Reduce or eliminate the time needed to invoke cloture
Finally, even if a majority of the Senate wants to keep in place a supermajority requirement to enact legislation, there’s no reason the minority should be able to delay matters that already enjoy majority support. Nothing useful was accomplished, for example, by forcing 30 hours of post-cloture debate on the Mayorkas nomination after it was already clear that Mayorkas had enough votes to be confirmed.
Eliminate all post-cloture debate on nominees
As explained above, there’s really no reason that debate on a nominee needs to continue after a majority of the Senate already voted to invoke cloture on that nominee. The nomination cannot be amended, and senators who already voted in favor of cloture are unlikely to change their minds because a few of their colleagues give floor speeches opposing the nominee.

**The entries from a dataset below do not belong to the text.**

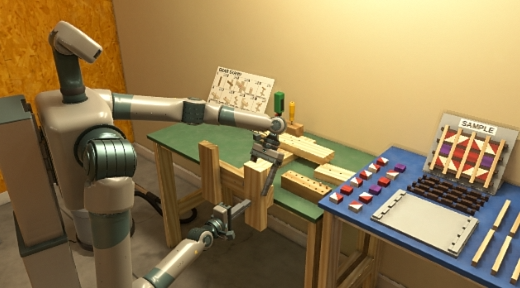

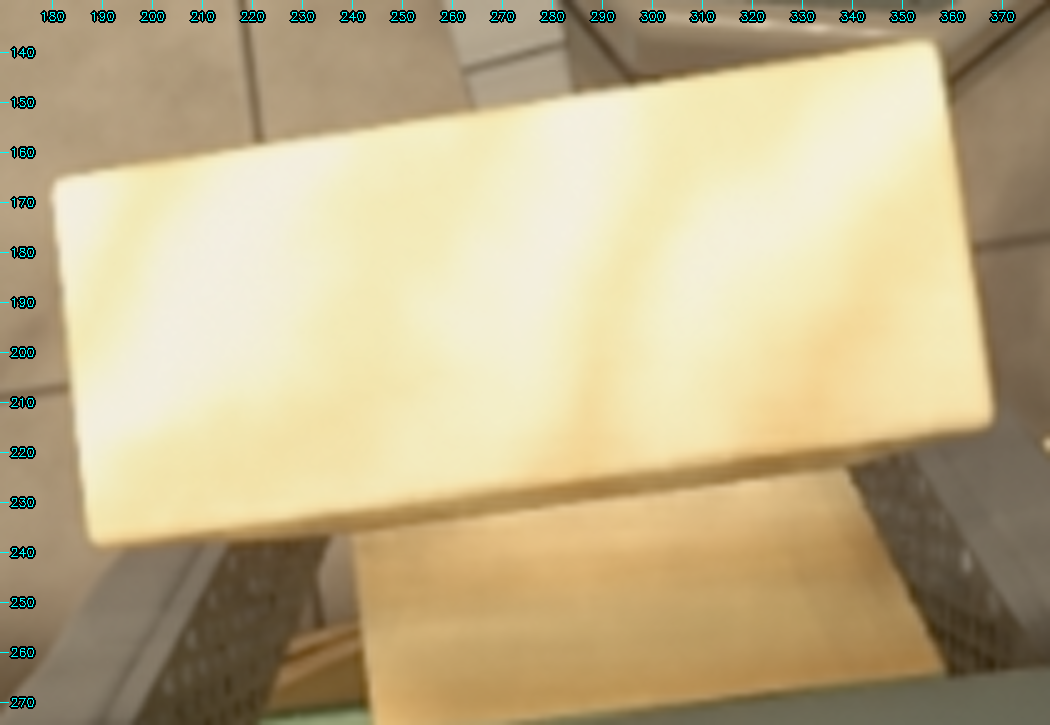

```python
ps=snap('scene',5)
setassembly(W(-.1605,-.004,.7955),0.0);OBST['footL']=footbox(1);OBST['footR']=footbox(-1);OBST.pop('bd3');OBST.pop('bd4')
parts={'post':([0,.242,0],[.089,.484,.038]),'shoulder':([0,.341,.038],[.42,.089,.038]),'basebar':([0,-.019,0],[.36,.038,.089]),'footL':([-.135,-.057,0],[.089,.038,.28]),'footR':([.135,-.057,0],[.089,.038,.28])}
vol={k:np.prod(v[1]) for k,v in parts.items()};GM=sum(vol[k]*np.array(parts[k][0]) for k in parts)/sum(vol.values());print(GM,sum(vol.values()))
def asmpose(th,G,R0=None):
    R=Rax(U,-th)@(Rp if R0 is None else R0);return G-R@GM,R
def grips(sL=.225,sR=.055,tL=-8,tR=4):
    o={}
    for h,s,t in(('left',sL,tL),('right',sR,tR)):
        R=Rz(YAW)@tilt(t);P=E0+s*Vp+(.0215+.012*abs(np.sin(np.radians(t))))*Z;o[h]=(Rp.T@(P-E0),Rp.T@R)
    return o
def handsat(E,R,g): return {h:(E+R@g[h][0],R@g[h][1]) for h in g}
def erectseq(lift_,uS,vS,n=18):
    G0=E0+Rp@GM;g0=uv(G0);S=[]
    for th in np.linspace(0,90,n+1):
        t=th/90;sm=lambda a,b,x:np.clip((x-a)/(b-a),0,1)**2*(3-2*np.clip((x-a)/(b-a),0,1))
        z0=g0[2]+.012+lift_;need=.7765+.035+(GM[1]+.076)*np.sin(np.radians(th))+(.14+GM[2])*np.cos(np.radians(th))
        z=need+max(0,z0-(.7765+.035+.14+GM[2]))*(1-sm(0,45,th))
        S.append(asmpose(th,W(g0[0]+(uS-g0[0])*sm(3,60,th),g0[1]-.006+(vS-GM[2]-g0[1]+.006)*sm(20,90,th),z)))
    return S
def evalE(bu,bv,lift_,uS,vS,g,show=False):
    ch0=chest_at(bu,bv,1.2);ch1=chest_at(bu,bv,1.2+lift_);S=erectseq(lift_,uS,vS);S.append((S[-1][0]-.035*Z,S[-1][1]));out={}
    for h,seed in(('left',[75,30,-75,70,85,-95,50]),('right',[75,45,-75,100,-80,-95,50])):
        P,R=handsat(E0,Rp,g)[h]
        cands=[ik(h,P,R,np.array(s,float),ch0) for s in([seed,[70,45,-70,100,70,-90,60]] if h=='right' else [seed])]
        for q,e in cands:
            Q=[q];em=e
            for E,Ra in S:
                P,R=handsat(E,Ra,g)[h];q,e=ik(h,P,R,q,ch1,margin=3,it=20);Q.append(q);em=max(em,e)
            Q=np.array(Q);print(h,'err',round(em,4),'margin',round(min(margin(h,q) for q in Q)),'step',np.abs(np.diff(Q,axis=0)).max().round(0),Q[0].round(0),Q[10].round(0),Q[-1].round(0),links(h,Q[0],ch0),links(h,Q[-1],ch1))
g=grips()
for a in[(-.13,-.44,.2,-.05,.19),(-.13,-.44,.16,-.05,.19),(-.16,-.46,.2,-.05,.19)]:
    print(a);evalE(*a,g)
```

A simple reform, in other words, would be to eliminate post-cloture debate on all confirmation votes (or, alternatively, to eliminate the cloture process altogether for nominations and allow the majority leader to call up any nomination for an immediate confirmation vote). Such a reform would prevent the minority from delaying confirmation votes simply to eat up floor time that could be spent on other matters.
Streamline the process of invoking cloture
The Senate could also reduce or eliminate the time between when a cloture petition is filed and when the Senate can actually hold a vote to invoke cloture. This reform would also reduce the minority’s opportunities to delay bills and confirmation votes that already enjoy majority support.
There is diminishing support for the filibuster within the Senate’s Democratic majority. Indeed, some senators who were recently strong proponents of the filibuster have grown increasingly critical of the minority party’s power to block legislation.
But with the Senate split 50-50, and with Vice President Kamala Harris holding the key tiebreaking vote, Democrats need every single one of their members to support a measure eliminating the filibuster. And at least two of those members, Manchin and Sinema, appear determined to keep the filibuster in place.
But even if Democrats lack the votes to eliminate the filibuster altogether, they still may be able to reform the Senate’s rules. After all, the Senate voted to weaken the filibuster in 2011, in 2012, in 2013, in 2017, and in 2019. Filibuster reforms are not rarities. If a majority truly values getting something done in the face of the filibuster, it has other avenues to do so short of abolishing the tactic.